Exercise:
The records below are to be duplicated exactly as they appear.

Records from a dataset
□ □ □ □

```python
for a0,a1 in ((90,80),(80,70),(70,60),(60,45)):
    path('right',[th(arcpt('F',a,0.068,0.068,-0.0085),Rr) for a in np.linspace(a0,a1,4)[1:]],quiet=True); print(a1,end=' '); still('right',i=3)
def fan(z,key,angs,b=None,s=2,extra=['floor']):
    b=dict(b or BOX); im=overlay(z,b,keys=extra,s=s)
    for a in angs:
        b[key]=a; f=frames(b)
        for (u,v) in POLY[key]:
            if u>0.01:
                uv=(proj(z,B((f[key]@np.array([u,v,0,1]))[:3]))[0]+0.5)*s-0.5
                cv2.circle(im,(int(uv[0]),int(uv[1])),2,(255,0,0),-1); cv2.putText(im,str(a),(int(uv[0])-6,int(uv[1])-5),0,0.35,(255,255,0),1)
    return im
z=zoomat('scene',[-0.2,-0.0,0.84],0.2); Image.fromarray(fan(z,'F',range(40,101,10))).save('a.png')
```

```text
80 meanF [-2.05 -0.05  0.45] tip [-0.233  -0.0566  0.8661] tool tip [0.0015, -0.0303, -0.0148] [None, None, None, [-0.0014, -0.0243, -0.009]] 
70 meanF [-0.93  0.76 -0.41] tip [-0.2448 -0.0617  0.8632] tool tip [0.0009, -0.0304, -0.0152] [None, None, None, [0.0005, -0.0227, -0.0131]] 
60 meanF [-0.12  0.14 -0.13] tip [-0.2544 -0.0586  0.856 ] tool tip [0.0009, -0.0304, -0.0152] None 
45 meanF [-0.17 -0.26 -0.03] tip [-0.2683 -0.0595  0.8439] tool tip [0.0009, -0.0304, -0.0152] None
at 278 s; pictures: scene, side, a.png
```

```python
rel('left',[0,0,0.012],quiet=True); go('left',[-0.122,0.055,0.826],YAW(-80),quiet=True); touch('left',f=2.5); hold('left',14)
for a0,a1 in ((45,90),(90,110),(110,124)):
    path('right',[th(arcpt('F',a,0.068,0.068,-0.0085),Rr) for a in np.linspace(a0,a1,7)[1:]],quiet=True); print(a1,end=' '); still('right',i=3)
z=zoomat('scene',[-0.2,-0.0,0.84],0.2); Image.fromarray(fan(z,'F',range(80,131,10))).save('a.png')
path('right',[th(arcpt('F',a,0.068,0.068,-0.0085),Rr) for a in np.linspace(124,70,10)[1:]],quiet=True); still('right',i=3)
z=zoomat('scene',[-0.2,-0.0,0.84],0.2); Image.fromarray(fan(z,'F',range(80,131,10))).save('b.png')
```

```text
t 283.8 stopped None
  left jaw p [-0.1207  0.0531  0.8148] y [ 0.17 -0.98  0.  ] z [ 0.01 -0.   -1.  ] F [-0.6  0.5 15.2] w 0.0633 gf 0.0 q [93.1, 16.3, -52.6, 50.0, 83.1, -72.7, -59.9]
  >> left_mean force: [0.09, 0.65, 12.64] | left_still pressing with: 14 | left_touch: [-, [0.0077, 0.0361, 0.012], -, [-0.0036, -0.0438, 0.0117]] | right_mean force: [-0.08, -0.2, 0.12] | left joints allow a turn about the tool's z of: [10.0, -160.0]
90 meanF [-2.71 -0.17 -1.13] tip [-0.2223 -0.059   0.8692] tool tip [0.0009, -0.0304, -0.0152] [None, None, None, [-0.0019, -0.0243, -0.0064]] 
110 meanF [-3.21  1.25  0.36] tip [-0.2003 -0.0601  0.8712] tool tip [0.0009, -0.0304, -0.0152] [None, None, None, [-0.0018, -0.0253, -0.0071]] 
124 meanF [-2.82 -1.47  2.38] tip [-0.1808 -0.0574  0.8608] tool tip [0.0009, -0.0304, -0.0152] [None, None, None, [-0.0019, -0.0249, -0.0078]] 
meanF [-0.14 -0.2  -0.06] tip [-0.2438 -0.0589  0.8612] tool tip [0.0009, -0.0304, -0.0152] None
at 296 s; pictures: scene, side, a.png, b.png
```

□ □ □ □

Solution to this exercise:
```python
for a0,a1 in ((90,80),(80,70),(70,60),(60,45)):
    path('right',[th(arcpt('F',a,0.068,0.068,-0.0085),Rr) for a in np.linspace(a0,a1,4)[1:]],quiet=True); print(a1,end=' '); still('right',i=3)
def fan(z,key,angs,b=None,s=2,extra=['floor']):
    b=dict(b or BOX); im=overlay(z,b,keys=extra,s=s)
    for a in angs:
        b[key]=a; f=frames(b)
        for (u,v) in POLY[key]:
            if u>0.01:
                uv=(proj(z,B((f[key]@np.array([u,v,0,1]))[:3]))[0]+0.5)*s-0.5
                cv2.circle(im,(int(uv[0]),int(uv[1])),2,(255,0,0),-1); cv2.putText(im,str(a),(int(uv[0])-6,int(uv[1])-5),0,0.35,(255,255,0),1)
    return im
z=zoomat('scene',[-0.2,-0.0,0.84],0.2); Image.fromarray(fan(z,'F',range(40,101,10))).save('a.png')
```

```text
80 meanF [-2.05 -0.05  0.45] tip [-0.233  -0.0566  0.8661] tool tip [0.0015, -0.0303, -0.0148] [None, None, None, [-0.0014, -0.0243, -0.009]] 
70 meanF [-0.93  0.76 -0.41] tip [-0.2448 -0.0617  0.8632] tool tip [0.0009, -0.0304, -0.0152] [None, None, None, [0.0005, -0.0227, -0.0131]] 
60 meanF [-0.12  0.14 -0.13] tip [-0.2544 -0.0586  0.856 ] tool tip [0.0009, -0.0304, -0.0152] None 
45 meanF [-0.17 -0.26 -0.03] tip [-0.2683 -0.0595  0.8439] tool tip [0.0009, -0.0304, -0.0152] None
at 278 s; pictures: scene, side, a.png
```

```python
rel('left',[0,0,0.012],quiet=True); go('left',[-0.122,0.055,0.826],YAW(-80),quiet=True); touch('left',f=2.5); hold('left',14)
for a0,a1 in ((45,90),(90,110),(110,124)):
    path('right',[th(arcpt('F',a,0.068,0.068,-0.0085),Rr) for a in np.linspace(a0,a1,7)[1:]],quiet=True); print(a1,end=' '); still('right',i=3)
z=zoomat('scene',[-0.2,-0.0,0.84],0.2); Image.fromarray(fan(z,'F',range(80,131,10))).save('a.png')
path('right',[th(arcpt('F',a,0.068,0.068,-0.0085),Rr) for a in np.linspace(124,70,10)[1:]],quiet=True); still('right',i=3)
z=zoomat('scene',[-0.2,-0.0,0.84],0.2); Image.fromarray(fan(z,'F',range(80,131,10))).save('b.png')
```

```text
t 283.8 stopped None
  left jaw p [-0.1207  0.0531  0.8148] y [ 0.17 -0.98  0.  ] z [ 0.01 -0.   -1.  ] F [-0.6  0.5 15.2] w 0.0633 gf 0.0 q [93.1, 16.3, -52.6, 50.0, 83.1, -72.7, -59.9]
  >> left_mean force: [0.09, 0.65, 12.64] | left_still pressing with: 14 | left_touch: [-, [0.0077, 0.0361, 0.012], -, [-0.0036, -0.0438, 0.0117]] | right_mean force: [-0.08, -0.2, 0.12] | left joints allow a turn about the tool's z of: [10.0, -160.0]
90 meanF [-2.71 -0.17 -1.13] tip [-0.2223 -0.059   0.8692] tool tip [0.0009, -0.0304, -0.0152] [None, None, None, [-0.0019, -0.0243, -0.0064]] 
110 meanF [-3.21  1.25  0.36] tip [-0.2003 -0.0601  0.8712] tool tip [0.0009, -0.0304, -0.0152] [None, None, None, [-0.0018, -0.0253, -0.0071]] 
124 meanF [-2.82 -1.47  2.38] tip [-0.1808 -0.0574  0.8608] tool tip [0.0009, -0.0304, -0.0152] [None, None, None, [-0.0019, -0.0249, -0.0078]] 
meanF [-0.14 -0.2  -0.06] tip [-0.2438 -0.0589  0.8612] tool tip [0.0009, -0.0304, -0.0152] None
at 296 s; pictures: scene, side, a.png, b.png
```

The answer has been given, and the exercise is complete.